Subtitle

The Not Quite Adventures of a Professional Archaeologist and Aspiring Curmudgeon

Thursday, June 16, 2011

The Value of Little-Looked At Spots

So, as noted in a previous post, one of the papers that I have written will be in an upcoming issue of the journal California Archaeology. The subject of the paper is the interaction between the people of the Santa Barbara Channel Coast and the people of the Santa Ynez Valley during the Late Period (roughly 1,100 A.D. to 1780 A.D.). The Santa Barbara Channel area is very intensively studied, largely because the people of this region, the Chumash, had developed a very advanced degree of social organization, and seemed to be on the verge of developing money as we would understand it today. This has, understandably, attracted a butt-load of interest from researchers.
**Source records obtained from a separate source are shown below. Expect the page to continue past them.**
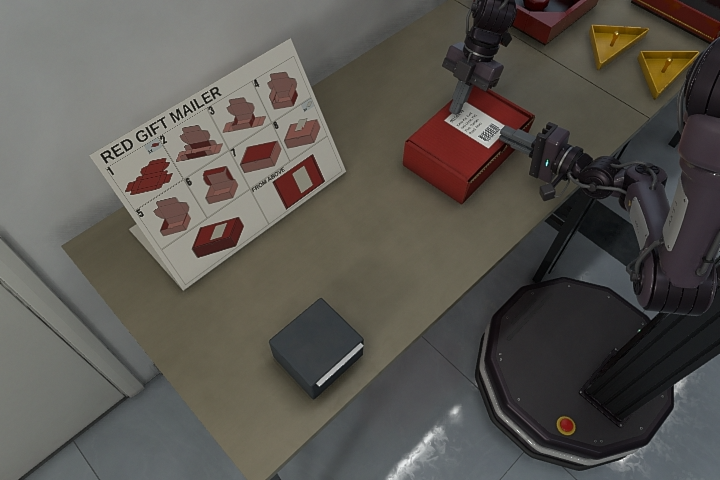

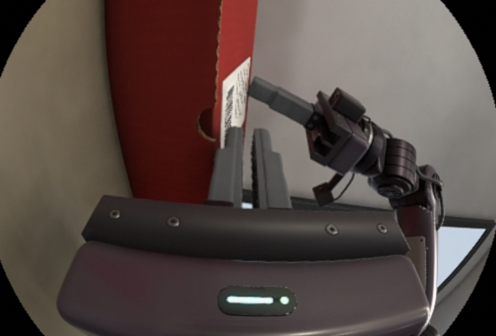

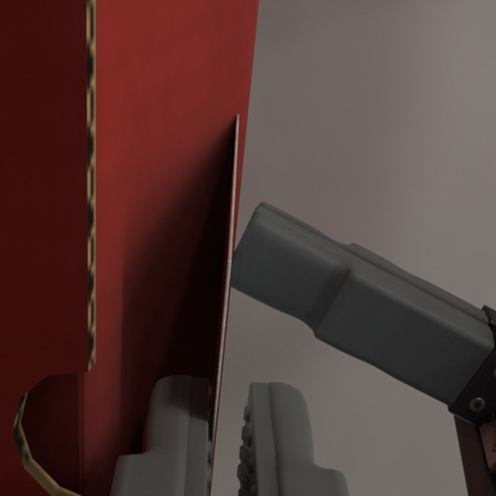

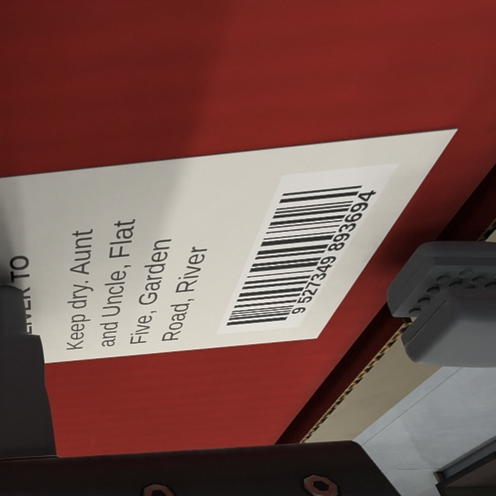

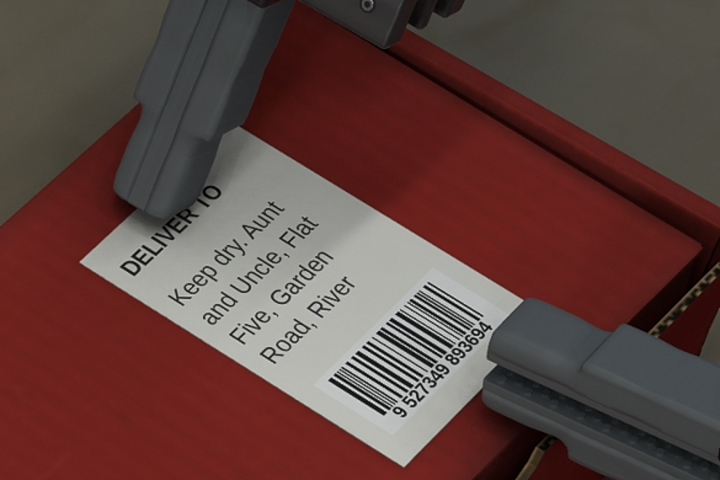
But research has been primarily relegated to the coast and the Channel Islands, with very little attention paid to the inland valleys or the interior. The problem is that, if the research models that we are using are even vaguely correct, the largely ignored inland and interior areas were extremely important to the development of social complexity - so the fact that these areas are being ignored means that the models for the development of complexity have never really been thoroughly tested...and yet many a researcher continues to carry on as if they are well-established.

This is a problem common to the archaeology of many regions - areas that are easier to access or more appealing are often examined to the exclusion of other, likely equally important areas. On the one hand, it can create opportunities - I have been told that my MA thesis, on which this paper was partially based - has been used by people working on dissertations and theses of their own simply because I am one of the few people to write about the Santa Ynez Valley - the merits of my thesis become almost moot in the face of the fact that there is very little else available. What's more, I was invited to write and present the papers that have become the one to be published because of the fact that I am one of the few people who has written So, I have benefited from this personally.

On the other hand, it has the potential to undermine the point of archaeological research. It's a given that researchers are going to work only with the information that they have on hand, what else can be done? But when, as tends to happen, there are known large blind spots in the archaeological record, and these blind spots are ignored or essentially pretended not to exist, this will distort the reconstruction of the past that we are trying to create.

I don't think this would get under my skin except that I have too often seen my colleagues essentially state "well, our model indicates that in Region X, we should see Material Record Y" without ever bothering to check up on these assumptions. It's sloppy thinking, and it just kinda' bugs me.